I still can’t talk about it directly.

“Listen to me. I am telling you, you’re the most authentic human I have ever met. You should not feel bad about what happened. Never feel bad. You didn’t do anything wrong. All you did was remove yourself from the situation, like any good person would do. Reese and I were going to split up. You just made us see it sooner rather than later.”

The breath disappears from my lungs. “That doesn’t exactly sound like something a good person would do.” But hearing him say it is everything.

He lets out a low chuckle. “Being honest with yourself and others around you? You tried to protect us by doing the right thing. Most people would not have done that.”

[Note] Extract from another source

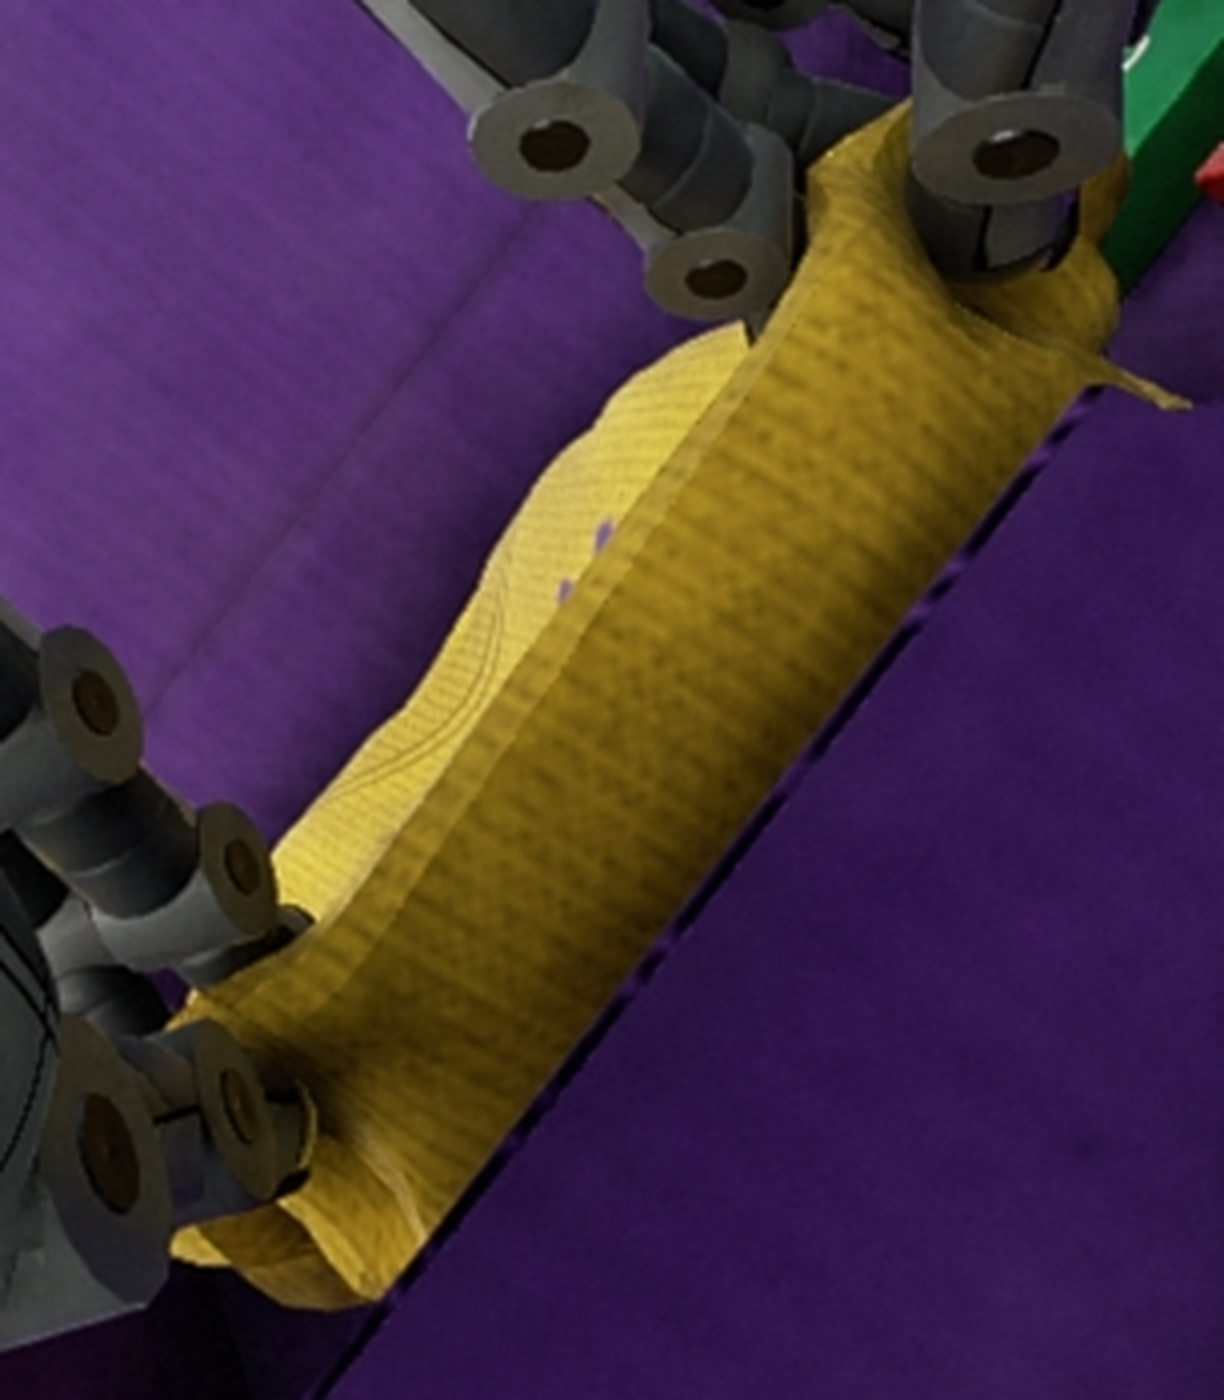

I furrow my brow and press my lips together. “I messed it all up, Adrian.”

He presses his palm against my lower back and moves his other hand to my waist, flush against him. Adrian leans forward to speak directly into my ear. “No, you didn’t. You did exactly what I needed you to do. Thank you. Reese and I are better off apart. It’s been that way for a long time. You saved me. I just didn’t know it at the time.”

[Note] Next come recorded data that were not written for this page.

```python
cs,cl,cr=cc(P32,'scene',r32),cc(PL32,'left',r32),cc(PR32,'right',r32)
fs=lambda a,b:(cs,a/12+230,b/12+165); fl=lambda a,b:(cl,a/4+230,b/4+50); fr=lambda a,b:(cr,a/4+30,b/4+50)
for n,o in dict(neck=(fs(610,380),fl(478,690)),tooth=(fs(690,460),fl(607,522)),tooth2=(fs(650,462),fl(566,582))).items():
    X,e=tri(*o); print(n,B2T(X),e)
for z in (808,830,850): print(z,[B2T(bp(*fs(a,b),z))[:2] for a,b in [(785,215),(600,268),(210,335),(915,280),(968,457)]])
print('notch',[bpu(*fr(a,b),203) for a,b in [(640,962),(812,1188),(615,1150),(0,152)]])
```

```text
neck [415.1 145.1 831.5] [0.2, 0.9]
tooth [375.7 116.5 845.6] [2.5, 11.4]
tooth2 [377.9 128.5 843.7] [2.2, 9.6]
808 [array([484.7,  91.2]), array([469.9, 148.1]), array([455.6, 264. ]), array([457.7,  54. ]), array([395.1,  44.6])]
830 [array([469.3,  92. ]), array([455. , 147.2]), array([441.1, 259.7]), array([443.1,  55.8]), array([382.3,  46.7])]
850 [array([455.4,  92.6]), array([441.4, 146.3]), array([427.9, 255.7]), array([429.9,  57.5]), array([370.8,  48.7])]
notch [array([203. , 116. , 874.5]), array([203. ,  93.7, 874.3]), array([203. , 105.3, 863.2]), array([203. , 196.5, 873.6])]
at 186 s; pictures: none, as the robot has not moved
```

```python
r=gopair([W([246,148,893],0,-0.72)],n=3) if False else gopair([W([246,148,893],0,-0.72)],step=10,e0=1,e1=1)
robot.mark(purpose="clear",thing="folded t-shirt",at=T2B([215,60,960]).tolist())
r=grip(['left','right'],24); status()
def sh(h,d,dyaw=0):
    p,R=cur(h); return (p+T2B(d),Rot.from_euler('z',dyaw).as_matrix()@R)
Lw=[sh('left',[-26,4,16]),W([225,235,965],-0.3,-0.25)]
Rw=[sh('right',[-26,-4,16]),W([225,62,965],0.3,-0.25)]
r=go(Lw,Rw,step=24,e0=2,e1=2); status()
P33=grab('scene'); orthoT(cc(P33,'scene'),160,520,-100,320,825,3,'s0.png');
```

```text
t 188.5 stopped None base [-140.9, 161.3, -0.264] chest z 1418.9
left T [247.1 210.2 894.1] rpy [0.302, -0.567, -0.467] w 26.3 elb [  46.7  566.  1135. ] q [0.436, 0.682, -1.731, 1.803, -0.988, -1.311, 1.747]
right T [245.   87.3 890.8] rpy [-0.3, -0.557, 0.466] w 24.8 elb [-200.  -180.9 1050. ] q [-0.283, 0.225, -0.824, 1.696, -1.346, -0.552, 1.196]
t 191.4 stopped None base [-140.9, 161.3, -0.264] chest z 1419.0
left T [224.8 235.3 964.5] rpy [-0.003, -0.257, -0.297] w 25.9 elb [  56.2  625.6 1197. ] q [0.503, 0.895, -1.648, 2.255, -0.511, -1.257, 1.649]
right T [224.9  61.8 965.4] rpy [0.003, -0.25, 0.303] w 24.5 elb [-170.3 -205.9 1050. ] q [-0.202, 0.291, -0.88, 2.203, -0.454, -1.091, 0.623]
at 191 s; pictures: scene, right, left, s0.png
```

I don’t know how to respond. But my body is doing it for me, melting into his, and we’ve certainly crossed the line to inappropriate at a school function. Thank god for the curtain. I wrap my arms tighter around his neck. He breathes in and out heavily.

“What’re you saying?” My voice is airy, wispy.

“I don’t know.”

Emotions overwhelm me. His lips are still an inch from my ear, so close I can feel his hot breath. His hand holds my hips pressed against him and the hard length against my stomach tells me that he wants me, at least right now.

I love this man.

Oh, no.

In his arms, I can finally admit to myself that I am madly in love with Adrian Whitlock.

Maybe it was too late to stop even six months ago.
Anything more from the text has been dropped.